Ya I kinda botched the injection I think. All the others went smoothly with minimal pip, but that one my whole upper quad and knee swelled all up. I couldnt bend my knee more than a few degrees or fully straighten it. I injected into the vastus lateralis and there was some pip at the injection site, but the real pain was actually in the rectus femoris. And it was bad bro, some of the worst pain ive ever experienced, constant for a good 5 days, but somehow its still worth it.... lol. I burried 1.5in pin and I think it was too deep. I was also nervous as that was only my second injection and was really shaky while injecting. I had a hell of a time getting the oil thru the pin on that one. But its all good how. I was able to squat yesterday. And I did deadlifts also just for the hell of it haha. But my damn strap ripped! chalks not allowed at my gym. I may end up aborting if things dont improve in the next week or so.

.50 guns's picture

Aromasin all the way

CBBurrr's picture

Going the aromasin route, have some on the way. Pretty spendy, but pharmacy grade.

CBBurrr's picture

Which AI would you suggest for a first test only cycle?
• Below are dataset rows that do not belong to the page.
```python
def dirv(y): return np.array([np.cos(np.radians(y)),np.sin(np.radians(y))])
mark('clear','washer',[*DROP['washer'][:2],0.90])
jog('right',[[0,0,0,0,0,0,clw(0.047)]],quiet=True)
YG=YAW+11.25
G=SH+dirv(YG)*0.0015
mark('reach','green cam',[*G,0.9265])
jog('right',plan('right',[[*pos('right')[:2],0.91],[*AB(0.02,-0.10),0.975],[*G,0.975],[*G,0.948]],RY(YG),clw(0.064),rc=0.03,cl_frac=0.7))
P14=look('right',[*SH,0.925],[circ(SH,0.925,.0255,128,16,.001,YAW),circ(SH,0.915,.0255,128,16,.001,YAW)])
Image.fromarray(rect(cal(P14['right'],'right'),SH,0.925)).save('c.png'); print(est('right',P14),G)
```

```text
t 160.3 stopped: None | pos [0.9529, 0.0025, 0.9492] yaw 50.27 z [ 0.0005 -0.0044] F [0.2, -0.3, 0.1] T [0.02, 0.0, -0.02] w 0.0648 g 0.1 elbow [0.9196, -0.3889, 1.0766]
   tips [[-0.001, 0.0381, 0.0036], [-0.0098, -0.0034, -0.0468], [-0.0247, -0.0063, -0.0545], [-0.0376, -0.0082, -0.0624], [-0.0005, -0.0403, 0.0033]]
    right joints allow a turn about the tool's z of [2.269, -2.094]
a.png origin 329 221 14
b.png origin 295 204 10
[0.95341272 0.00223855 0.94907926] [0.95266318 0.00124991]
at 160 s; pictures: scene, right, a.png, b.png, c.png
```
Perhaps I should have both on hand in case I respond poorly to one or the other.

dabuddha669's picture

i would prefer aromosin, at least I know i respond well to that.

j223's picture

Just use the aromatase inhibitor which suits you best. If one gives you bad side effects then try the other.

dabuddha669's picture

i would say definately not true, if anything it's opposite. arimidex can cause an estro rebound, whereas aromosin is a suicide inhibitor and renders aramotase useless until it flushes out of your body. honestly, as long as you respond to aromosin it is a better compound as it also doesn't mess with your cholesterol levels like arimidex.

j223's picture

bullshit. false information to the max.

dabuddha669's picture

upon digging, I've found out arimidex doesn't have the effect on lipids I thought it did. I would still choose aromasin over arimidex due to its positive effect on igf-1 levels. Here is a really good post somebody went through the trouble to put together regarding the difference between the two compounds. http://www.eroids.com/forum/steroids-qa/pct-anti-estrogens/aromasin-exem...
This doesn't address the rebound effect I have claimed, but i will do some digging.

dabuddha669's picture

actually, no digging is necessary. The article explains how as a non-suicidal inhibitor, arimidex has the tendency to cause estrogen rebound once its administration is ceased.

mwagner630's picture

yes this is why some will run arimidex during and aromasin to finish

CBBurrr's picture

Thanks for clearing that up guys. I must have been a little confused on the estro rebound and ways to avoid it.